The AI tools used in government and the public sector in New Zealand, organised by task, and how they connect through osFoundry.

dgm is an independent osFoundry integration partner — not affiliated with the company that makes osFoundry, and dgm has not yet completed any client integrations. This article describes services dgm offers, not past results.

Teams in government and the public sector use a mix of AI tools. The useful way to think about them is by the job they do, and how they connect to the systems you already run.

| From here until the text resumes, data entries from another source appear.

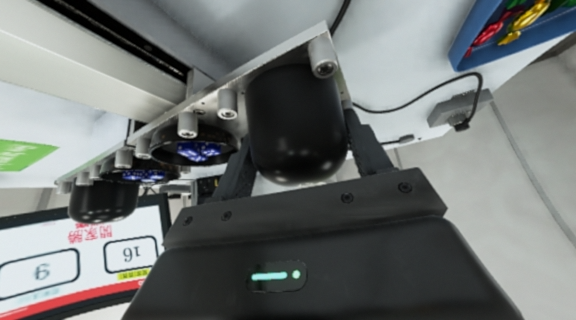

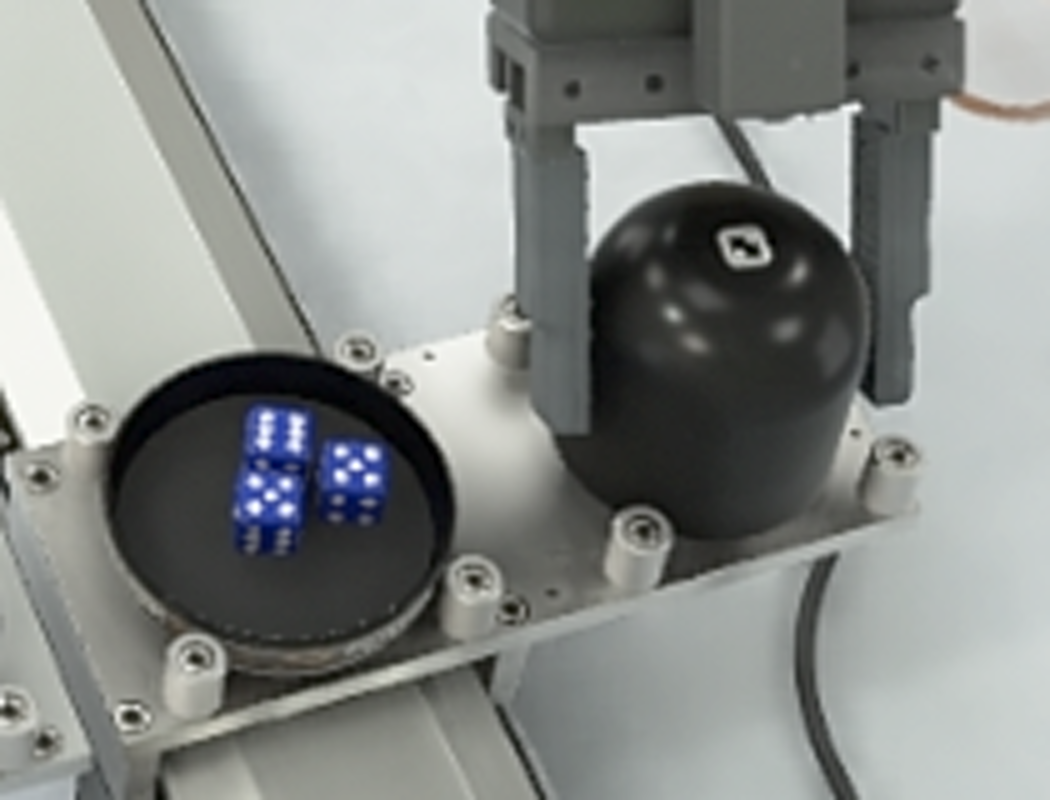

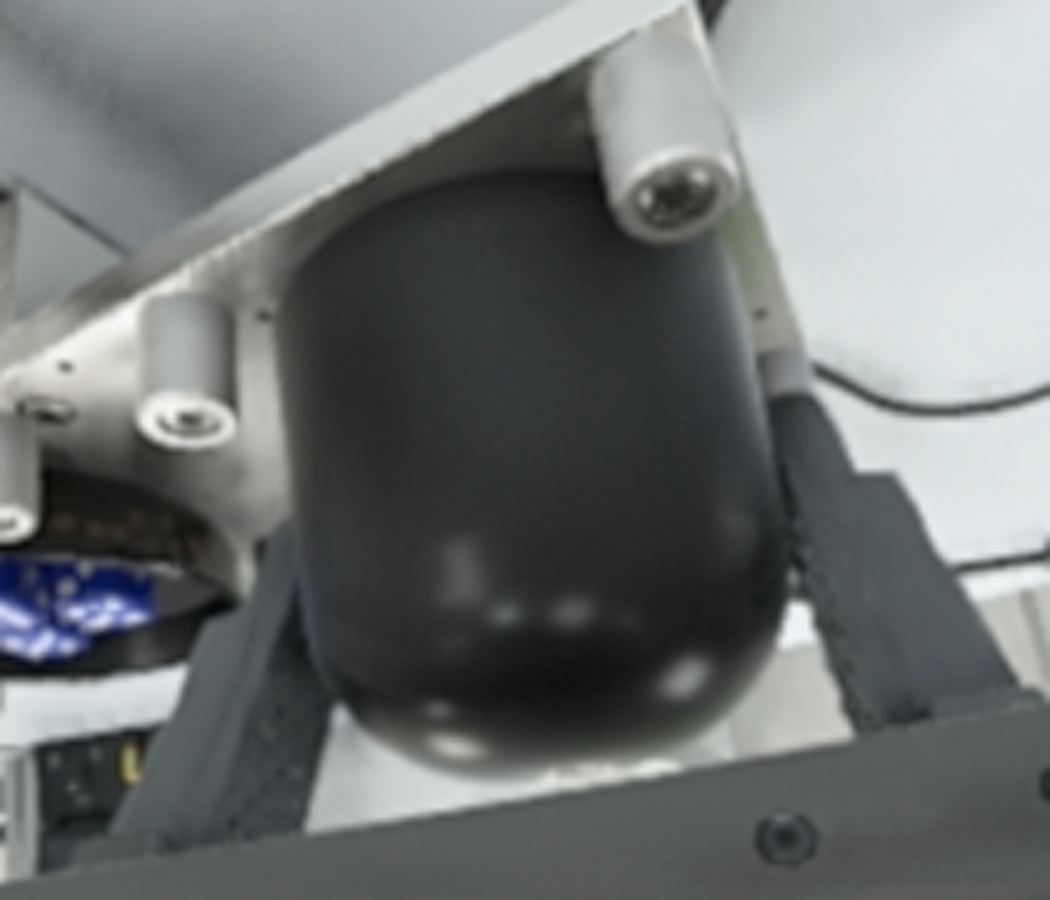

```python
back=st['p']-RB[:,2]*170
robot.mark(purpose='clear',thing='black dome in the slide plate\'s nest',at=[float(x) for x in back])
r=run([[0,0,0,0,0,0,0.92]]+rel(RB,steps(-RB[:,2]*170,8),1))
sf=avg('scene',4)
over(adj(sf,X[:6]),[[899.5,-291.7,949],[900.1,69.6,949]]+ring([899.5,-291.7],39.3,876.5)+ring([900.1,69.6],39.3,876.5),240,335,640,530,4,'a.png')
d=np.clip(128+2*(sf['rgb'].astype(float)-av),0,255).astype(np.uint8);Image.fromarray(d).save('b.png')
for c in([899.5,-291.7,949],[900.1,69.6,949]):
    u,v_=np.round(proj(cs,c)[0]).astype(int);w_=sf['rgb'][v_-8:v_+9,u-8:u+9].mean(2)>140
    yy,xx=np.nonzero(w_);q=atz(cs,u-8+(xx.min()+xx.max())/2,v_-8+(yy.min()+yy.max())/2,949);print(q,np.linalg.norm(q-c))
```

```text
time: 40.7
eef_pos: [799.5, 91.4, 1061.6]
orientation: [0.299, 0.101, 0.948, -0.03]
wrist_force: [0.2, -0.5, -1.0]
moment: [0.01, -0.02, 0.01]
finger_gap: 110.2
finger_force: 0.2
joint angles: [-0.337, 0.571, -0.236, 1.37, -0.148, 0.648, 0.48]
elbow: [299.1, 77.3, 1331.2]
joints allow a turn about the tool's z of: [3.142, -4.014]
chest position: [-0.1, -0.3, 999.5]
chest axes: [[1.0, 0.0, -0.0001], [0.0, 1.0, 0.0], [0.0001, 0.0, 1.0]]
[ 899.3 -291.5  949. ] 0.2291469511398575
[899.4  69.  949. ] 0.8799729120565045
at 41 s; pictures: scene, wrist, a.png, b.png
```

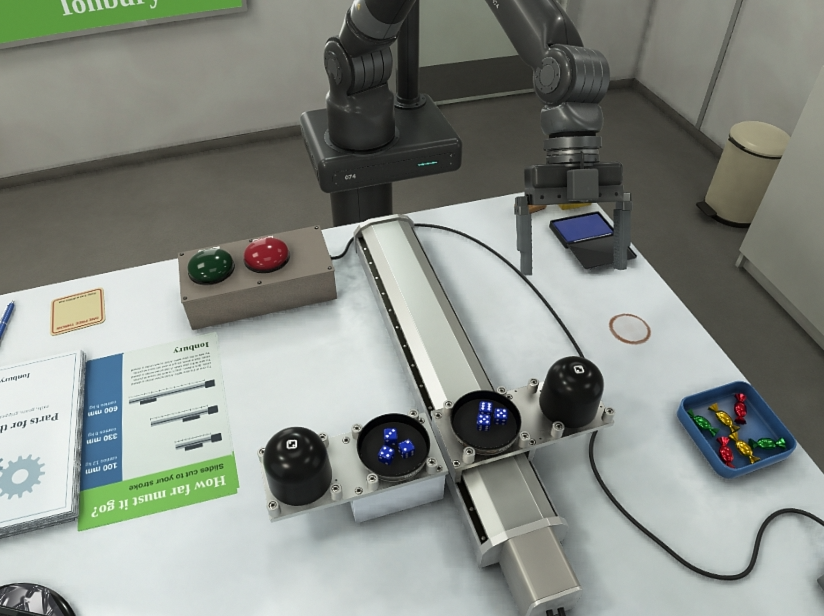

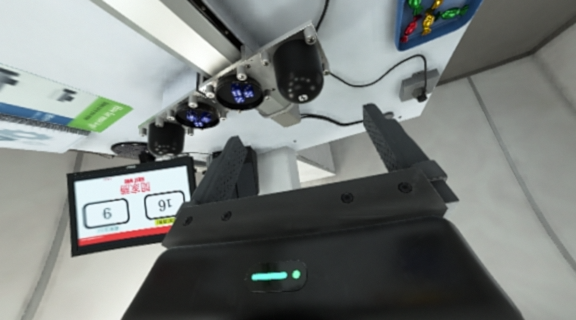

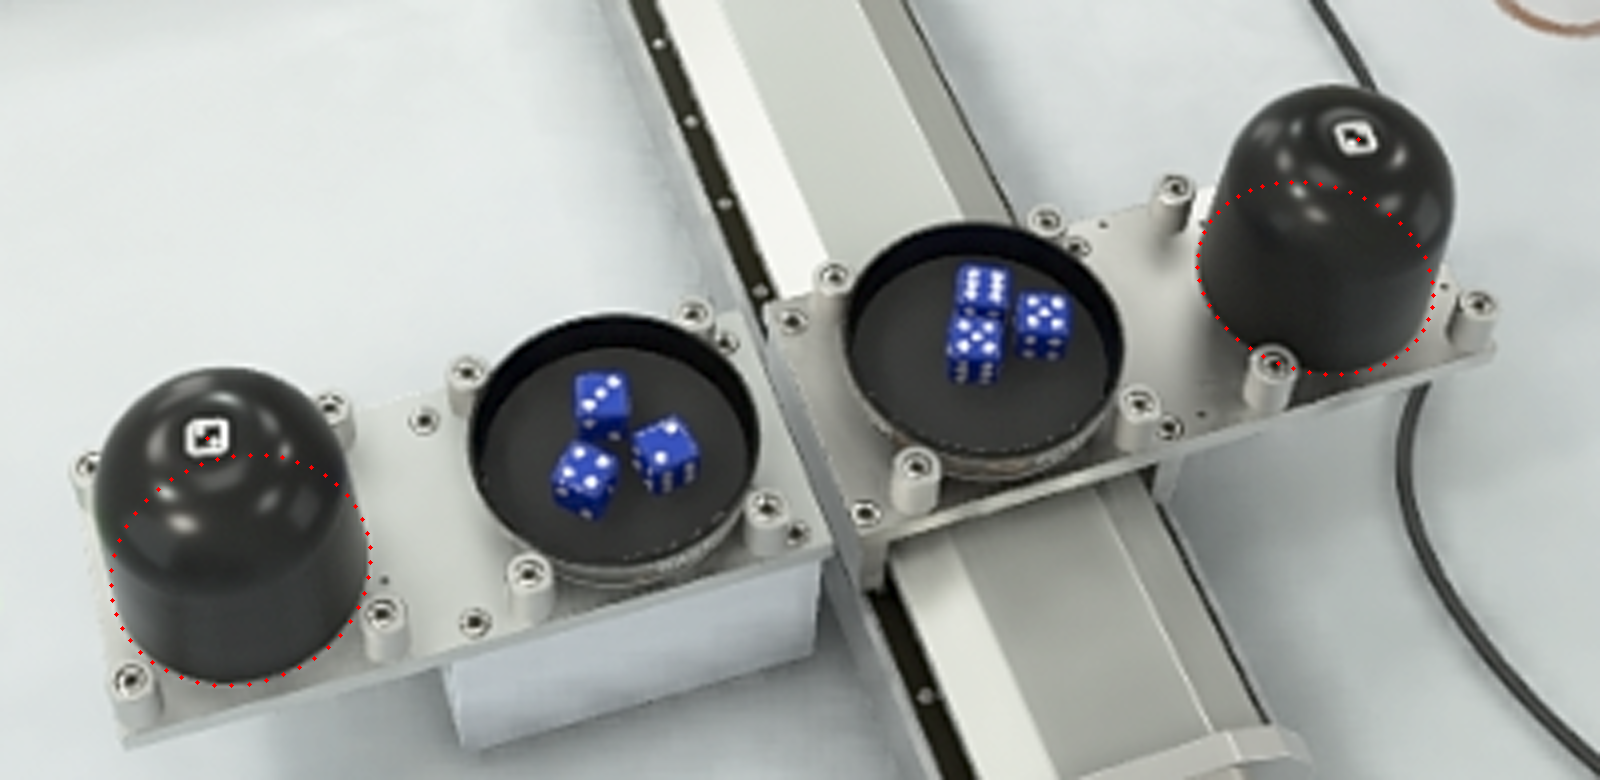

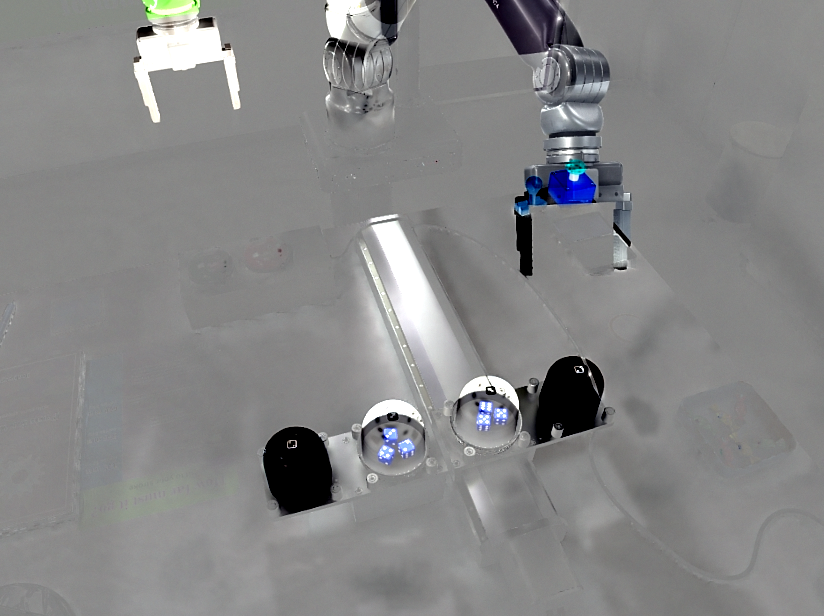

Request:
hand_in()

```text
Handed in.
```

AI tools by task in government and the public sector

TaskWhat AI tools do
Knowledge & searchMake your own documents and records searchable in natural language
Drafting & summarisingProduce first drafts of correspondence, reports and content for review
Customer & enquiry handlingTriage, route and draft responses to incoming requests
Data analysisSummarise and find patterns in your own operational data

Connecting tools with an orchestration layer

Rather than buying a separate AI tool for every job, many New Zealand organisations use a model-agnostic orchestration layer like osFoundry to choose models (including open-weight models via BYOK), control data, and connect to existing systems. The context to keep in view is the Department of Internal Affairs (DIA) and Local Government New Zealand (LGNZ), plus the Privacy Act 2020 wherever personal information is involved.

Data and where it lives

osFoundry’s managed cloud can pin data to its US, EU or Japan regions — there is no managed New Zealand region (the nearest managed options are Australia or Japan). If you need data to stay in New Zealand, the practical options are real today: AWS Asia Pacific (New Zealand), region ap-southeast-6 in Auckland, has been generally available since 1 September 2025, and Microsoft Azure New Zealand North (newzealandnorth, Auckland) is generally available — so you can self-host osFoundry in your own in-country cloud account (BYO cloud), or run it local-first on your own infrastructure. Google Cloud has no New Zealand region (the nearest is Sydney, australia-southeast1). There are also NZ-owned sovereign providers — Catalyst Cloud, Datacom and CCL/Revera — that keep data under New Zealand ownership and law. One caveat worth stating plainly: the US CLOUD Act (2018) lets US authorities compel data held by US-headquartered providers regardless of where it is physically stored, so an Auckland AWS or Azure region improves physical location and helps with the Privacy Act 2020 but does not by itself remove the jurisdictional exposure of a US-parent provider. Physical residency is not the same as jurisdictional sovereignty — verify the right region and provider for your own risk profile.

How dgm can help

dgm is an independent integration partner that helps New Zealand organisations put osFoundry to work — from choosing a worthwhile first use case through to the hands-on build and connecting it to the systems you already run. dgm can help organisations in government and the public sector select the right AI tools and connect them on osFoundry. dgm is not affiliated with the company that makes osFoundry, and it has not yet completed any client integrations, so what is described here is the service dgm offers, not past results. If you want help scoping a realistic first project, dgm can work through it with you.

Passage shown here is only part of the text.